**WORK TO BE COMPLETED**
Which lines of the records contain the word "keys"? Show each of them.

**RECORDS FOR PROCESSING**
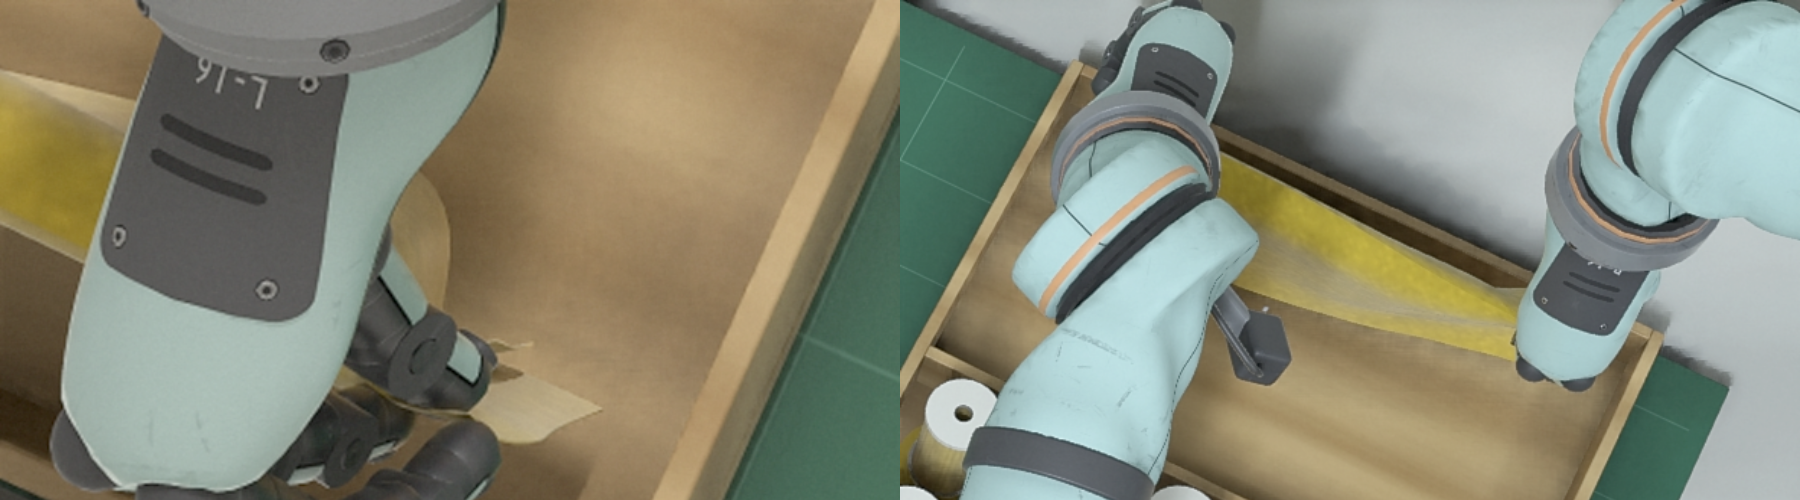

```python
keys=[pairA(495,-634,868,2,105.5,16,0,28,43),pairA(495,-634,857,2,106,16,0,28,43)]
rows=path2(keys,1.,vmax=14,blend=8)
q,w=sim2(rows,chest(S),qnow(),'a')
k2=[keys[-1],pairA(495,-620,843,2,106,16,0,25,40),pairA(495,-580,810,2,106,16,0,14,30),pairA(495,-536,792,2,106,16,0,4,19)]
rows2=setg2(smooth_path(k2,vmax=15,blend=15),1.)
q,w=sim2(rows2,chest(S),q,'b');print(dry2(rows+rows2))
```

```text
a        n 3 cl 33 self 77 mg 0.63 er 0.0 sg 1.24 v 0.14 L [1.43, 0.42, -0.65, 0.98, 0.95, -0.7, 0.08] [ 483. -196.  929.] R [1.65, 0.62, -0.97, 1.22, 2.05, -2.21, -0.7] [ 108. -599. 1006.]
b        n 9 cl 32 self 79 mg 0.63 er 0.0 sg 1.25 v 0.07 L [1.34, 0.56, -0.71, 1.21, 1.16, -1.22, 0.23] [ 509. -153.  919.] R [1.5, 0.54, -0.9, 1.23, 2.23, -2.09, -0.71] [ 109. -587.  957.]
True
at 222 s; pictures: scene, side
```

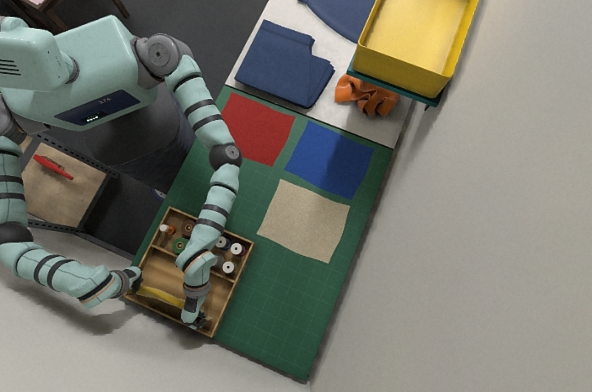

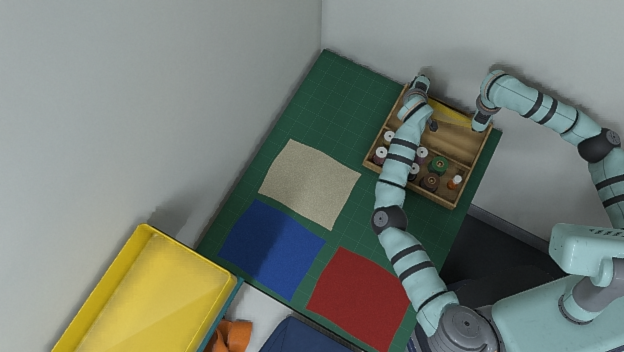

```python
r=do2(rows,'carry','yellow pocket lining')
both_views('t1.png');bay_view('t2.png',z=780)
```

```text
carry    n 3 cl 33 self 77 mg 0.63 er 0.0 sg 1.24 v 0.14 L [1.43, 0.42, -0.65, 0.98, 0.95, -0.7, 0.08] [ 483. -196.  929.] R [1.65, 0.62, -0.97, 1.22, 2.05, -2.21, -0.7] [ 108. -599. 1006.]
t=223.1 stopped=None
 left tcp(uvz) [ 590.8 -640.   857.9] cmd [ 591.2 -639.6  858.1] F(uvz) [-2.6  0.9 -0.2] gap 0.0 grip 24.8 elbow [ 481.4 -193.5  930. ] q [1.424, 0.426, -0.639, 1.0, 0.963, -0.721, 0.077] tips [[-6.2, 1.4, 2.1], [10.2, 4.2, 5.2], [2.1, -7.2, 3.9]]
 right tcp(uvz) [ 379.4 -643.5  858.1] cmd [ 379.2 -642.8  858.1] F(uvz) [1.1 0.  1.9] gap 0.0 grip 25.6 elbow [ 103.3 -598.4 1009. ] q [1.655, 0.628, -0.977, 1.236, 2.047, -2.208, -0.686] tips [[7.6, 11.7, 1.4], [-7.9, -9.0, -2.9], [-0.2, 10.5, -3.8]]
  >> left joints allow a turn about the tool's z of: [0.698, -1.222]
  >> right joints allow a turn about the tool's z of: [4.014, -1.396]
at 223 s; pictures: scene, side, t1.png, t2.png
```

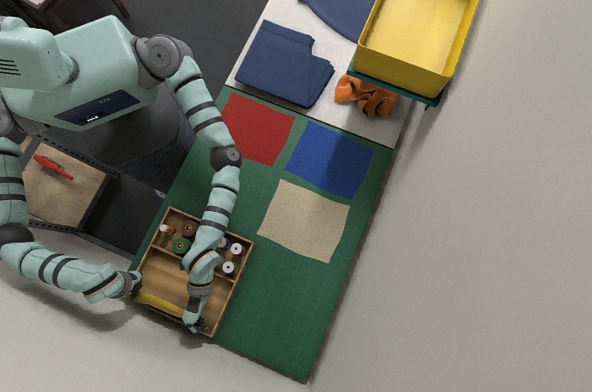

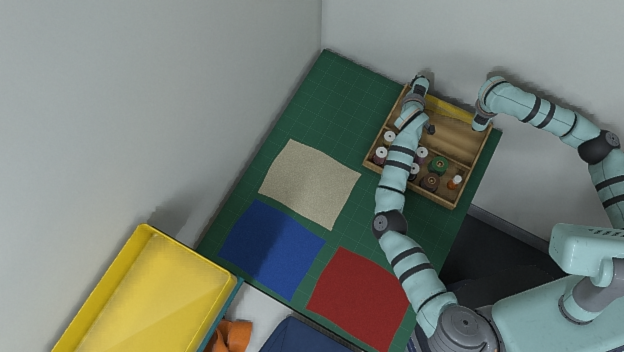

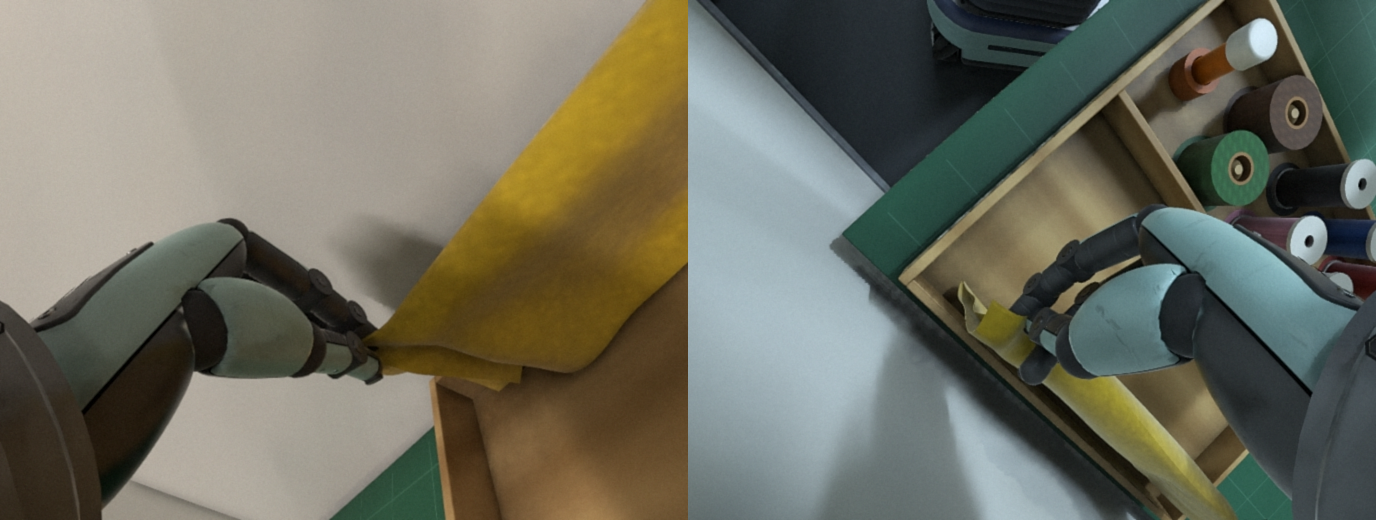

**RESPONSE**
keys=[pairA(495,-634,868,2,105.5,16,0,28,43),pairA(495,-634,857,2,106,16,0,28,43)]
rows=path2(keys,1.,vmax=14,blend=8)
k2=[keys[-1],pairA(495,-620,843,2,106,16,0,25,40),pairA(495,-580,810,2,106,16,0,14,30),pairA(495,-536,792,2,106,16,0,4,19)]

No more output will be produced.